5.  Back to the hsqc, expand the window around peak #20 (7.70 121.5 ppm). Place the black cursor in the center of that peak and type "j" on the keyboard. See above, for the information obtained in each spectrum. Importantly, the hncacb gives the Ca and Cb chemical shifts of the next residue in the sequence (i+1) at 60.6 ppm and ~28.7 ppm. the Cb chemical shift indicate that this residue is either a Glu, Gln, Arg, or Trp. You get the idea and can continue these assignments on your own....

Please note that I design this simple strategy to obtain sequential assignments on my own. Sequentail assignments can be done in a more automated way, but the principle would be the same. Look at CBCA analysis in the NMRView Users Manual for another method for sequential assignment or write your own!

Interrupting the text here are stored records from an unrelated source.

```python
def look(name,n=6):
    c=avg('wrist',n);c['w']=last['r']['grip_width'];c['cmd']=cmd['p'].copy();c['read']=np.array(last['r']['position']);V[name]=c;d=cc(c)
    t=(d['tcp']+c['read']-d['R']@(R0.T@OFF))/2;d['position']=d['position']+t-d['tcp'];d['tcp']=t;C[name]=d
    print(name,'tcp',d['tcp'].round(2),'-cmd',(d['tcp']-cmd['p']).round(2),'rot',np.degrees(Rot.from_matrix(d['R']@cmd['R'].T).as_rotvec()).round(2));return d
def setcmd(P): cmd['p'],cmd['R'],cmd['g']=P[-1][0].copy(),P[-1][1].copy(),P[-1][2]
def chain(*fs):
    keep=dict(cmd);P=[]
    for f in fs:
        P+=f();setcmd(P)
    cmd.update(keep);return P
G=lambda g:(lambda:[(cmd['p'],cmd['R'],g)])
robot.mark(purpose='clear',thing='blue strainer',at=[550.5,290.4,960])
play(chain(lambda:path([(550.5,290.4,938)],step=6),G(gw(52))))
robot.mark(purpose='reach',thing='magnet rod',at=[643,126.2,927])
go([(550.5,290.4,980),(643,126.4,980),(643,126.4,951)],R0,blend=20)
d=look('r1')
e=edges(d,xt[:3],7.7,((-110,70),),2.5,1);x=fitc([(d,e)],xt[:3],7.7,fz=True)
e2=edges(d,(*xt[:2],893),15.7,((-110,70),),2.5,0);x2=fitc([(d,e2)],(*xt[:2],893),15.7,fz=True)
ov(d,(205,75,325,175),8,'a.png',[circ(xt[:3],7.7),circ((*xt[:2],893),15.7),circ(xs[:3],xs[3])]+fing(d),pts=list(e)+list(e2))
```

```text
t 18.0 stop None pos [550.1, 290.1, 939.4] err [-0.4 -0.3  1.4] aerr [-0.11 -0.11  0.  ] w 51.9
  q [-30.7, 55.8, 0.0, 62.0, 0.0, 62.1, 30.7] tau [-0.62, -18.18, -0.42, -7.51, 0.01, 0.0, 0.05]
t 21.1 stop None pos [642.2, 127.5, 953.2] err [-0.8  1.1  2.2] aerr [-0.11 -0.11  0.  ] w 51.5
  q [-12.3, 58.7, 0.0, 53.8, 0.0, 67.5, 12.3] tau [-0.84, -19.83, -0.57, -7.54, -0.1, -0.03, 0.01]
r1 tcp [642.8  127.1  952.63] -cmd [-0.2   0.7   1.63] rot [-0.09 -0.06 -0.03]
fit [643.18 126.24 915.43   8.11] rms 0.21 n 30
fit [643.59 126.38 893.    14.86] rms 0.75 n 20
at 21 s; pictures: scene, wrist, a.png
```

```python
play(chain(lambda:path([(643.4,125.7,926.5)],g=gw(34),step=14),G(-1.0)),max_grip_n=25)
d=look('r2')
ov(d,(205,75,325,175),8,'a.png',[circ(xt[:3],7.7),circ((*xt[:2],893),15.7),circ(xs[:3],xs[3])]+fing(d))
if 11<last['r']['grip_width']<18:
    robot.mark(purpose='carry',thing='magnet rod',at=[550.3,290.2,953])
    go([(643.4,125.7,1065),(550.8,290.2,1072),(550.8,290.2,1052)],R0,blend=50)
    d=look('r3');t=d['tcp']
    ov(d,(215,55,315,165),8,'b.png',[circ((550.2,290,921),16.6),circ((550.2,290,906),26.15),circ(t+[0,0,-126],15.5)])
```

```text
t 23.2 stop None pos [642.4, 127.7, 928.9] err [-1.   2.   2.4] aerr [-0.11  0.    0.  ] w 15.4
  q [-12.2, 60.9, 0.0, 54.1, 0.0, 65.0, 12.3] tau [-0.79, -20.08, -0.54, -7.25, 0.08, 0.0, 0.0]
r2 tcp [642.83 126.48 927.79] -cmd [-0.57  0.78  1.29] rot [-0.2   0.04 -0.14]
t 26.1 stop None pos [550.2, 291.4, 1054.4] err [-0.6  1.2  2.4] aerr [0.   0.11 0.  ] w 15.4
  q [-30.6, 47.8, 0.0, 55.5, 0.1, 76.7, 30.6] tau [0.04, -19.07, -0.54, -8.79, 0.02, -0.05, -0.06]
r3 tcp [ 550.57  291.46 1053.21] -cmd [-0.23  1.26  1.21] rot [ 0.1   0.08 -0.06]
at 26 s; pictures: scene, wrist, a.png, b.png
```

6.  Complete the peak and assignment tables.

We have already seen how to manually fill the peak tables.

An empty assignment table can be created by entering a sequence file, a psf file, or a pdb file of your molecule. The assignment table can be seen under "Analysis", "Assignments". It can be filled manually or via some tcl-defined processes.
 

LAB PROBLEM SET #10:
 

1.  What are the three sequential residues of the N-peptide that were assigned during the lab today?